Solagracia, Maylisda F.E. 2019. Benarkah Tingkat Pendidikan di RI Masih Rendah? Ini Faktanya. Jakarta: Okezone News melalui https://news.okezone.com/read/2019/12/08/65/2139374/benarkah-tingkat-pendidikan-di-ri-masih-rendah-ini-faktanya (diakses 27 Mei 2020)
Admin. 2019. Jumlah Penduduk Buta Aksara Turun Menjadi 3,29 Juta.
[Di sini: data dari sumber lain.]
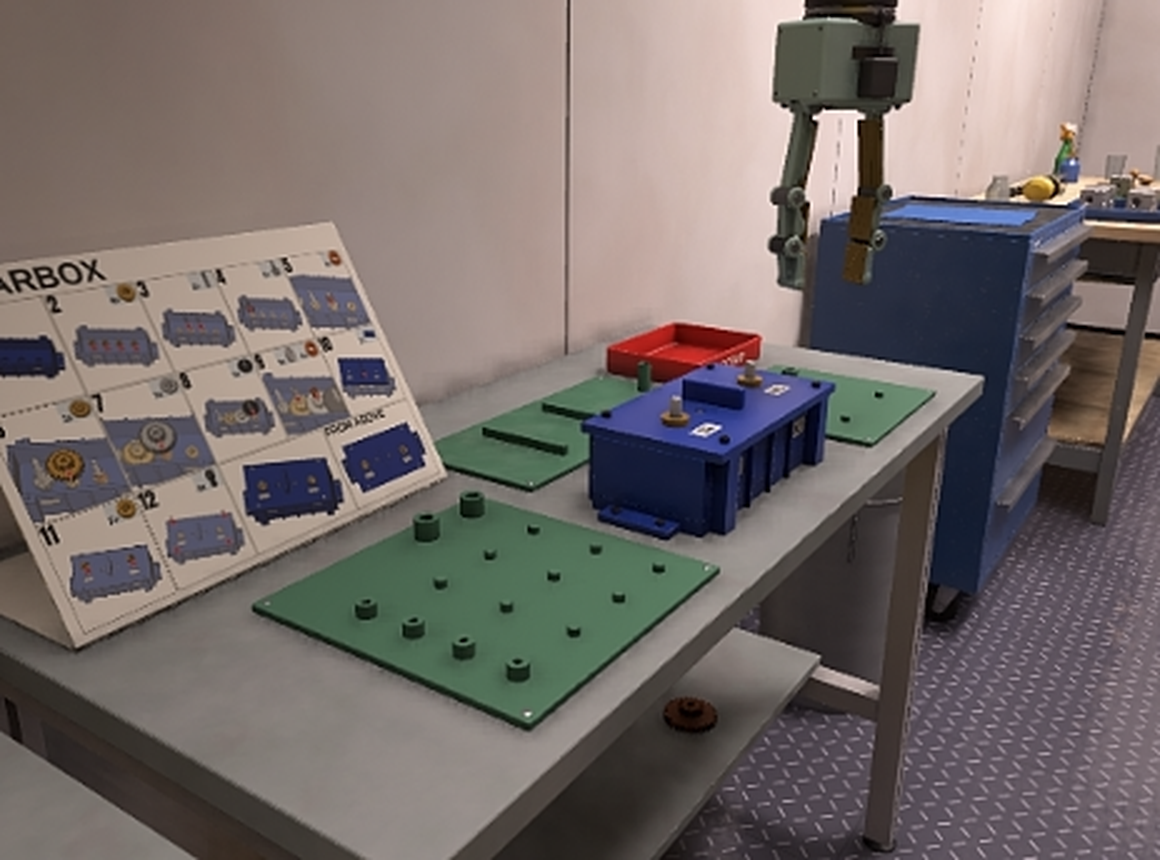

Jakarta:Kemendikbud RI Melalui https://www.kemdikbud.go.id/main/blog/2019/08/jumlah-penduduk-buta-aksara-turun-menjadi-329-juta (diakses 27 Mei 2020)
Anggraeni, Rina. 2019. Tingkat Baca Indonesia Masih Rendah, Sri Mulyani Gencarkan Literasi. Jakarta:Sindo News Melalui https://ekbis.sindonews.com/berita/1444945/33/tingkat-baca-indonesia-masih-rendah-sri-mulyani-gencarkan-literasi (diakses 27 Mei 2020)
Parekh, Bhikhu. 2000. Rethingking Multiculturalism: Cultural Diversity and Political Theory. London:Macmillan Press LTD.